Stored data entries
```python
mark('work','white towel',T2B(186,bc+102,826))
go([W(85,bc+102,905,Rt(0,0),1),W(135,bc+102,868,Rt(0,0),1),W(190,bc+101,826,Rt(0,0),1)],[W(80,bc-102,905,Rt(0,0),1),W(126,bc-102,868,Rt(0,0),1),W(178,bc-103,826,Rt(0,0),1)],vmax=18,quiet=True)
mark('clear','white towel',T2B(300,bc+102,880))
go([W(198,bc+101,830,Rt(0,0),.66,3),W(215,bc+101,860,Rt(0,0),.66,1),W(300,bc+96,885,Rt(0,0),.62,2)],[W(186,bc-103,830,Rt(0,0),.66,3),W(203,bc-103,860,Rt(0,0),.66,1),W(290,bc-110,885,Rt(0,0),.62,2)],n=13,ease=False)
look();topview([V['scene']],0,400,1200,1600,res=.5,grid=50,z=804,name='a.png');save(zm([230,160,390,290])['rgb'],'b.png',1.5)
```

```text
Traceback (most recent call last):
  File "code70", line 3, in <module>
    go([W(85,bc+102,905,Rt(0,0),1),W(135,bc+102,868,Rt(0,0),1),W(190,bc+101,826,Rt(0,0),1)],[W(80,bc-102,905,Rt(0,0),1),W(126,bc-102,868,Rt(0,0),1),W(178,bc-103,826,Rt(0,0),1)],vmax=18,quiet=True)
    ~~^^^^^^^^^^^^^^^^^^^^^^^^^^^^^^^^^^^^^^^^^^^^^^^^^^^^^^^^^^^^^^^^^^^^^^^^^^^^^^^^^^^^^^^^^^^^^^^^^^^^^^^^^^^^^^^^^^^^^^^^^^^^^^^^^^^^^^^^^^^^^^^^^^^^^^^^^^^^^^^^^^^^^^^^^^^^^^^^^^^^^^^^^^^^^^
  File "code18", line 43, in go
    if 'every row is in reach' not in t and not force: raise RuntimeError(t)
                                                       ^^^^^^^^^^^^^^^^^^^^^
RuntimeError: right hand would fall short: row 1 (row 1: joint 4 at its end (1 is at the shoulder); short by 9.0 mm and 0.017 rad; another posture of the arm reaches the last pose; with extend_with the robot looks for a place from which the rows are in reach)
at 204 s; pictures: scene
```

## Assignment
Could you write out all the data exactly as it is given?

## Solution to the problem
```python
mark('work','white towel',T2B(186,bc+102,826))
go([W(85,bc+102,905,Rt(0,0),1),W(135,bc+102,868,Rt(0,0),1),W(190,bc+101,826,Rt(0,0),1)],[W(80,bc-102,905,Rt(0,0),1),W(126,bc-102,868,Rt(0,0),1),W(178,bc-103,826,Rt(0,0),1)],vmax=18,quiet=True)
mark('clear','white towel',T2B(300,bc+102,880))
go([W(198,bc+101,830,Rt(0,0),.66,3),W(215,bc+101,860,Rt(0,0),.66,1),W(300,bc+96,885,Rt(0,0),.62,2)],[W(186,bc-103,830,Rt(0,0),.66,3),W(203,bc-103,860,Rt(0,0),.66,1),W(290,bc-110,885,Rt(0,0),.62,2)],n=13,ease=False)
look();topview([V['scene']],0,400,1200,1600,res=.5,grid=50,z=804,name='a.png');save(zm([230,160,390,290])['rgb'],'b.png',1.5)
```

```text
Traceback (most recent call last):
  File "code70", line 3, in <module>
    go([W(85,bc+102,905,Rt(0,0),1),W(135,bc+102,868,Rt(0,0),1),W(190,bc+101,826,Rt(0,0),1)],[W(80,bc-102,905,Rt(0,0),1),W(126,bc-102,868,Rt(0,0),1),W(178,bc-103,826,Rt(0,0),1)],vmax=18,quiet=True)
    ~~^^^^^^^^^^^^^^^^^^^^^^^^^^^^^^^^^^^^^^^^^^^^^^^^^^^^^^^^^^^^^^^^^^^^^^^^^^^^^^^^^^^^^^^^^^^^^^^^^^^^^^^^^^^^^^^^^^^^^^^^^^^^^^^^^^^^^^^^^^^^^^^^^^^^^^^^^^^^^^^^^^^^^^^^^^^^^^^^^^^^^^^^^^^^^^
  File "code18", line 43, in go
    if 'every row is in reach' not in t and not force: raise RuntimeError(t)
                                                       ^^^^^^^^^^^^^^^^^^^^^
RuntimeError: right hand would fall short: row 1 (row 1: joint 4 at its end (1 is at the shoulder); short by 9.0 mm and 0.017 rad; another posture of the arm reaches the last pose; with extend_with the robot looks for a place from which the rows are in reach)
at 204 s; pictures: scene
```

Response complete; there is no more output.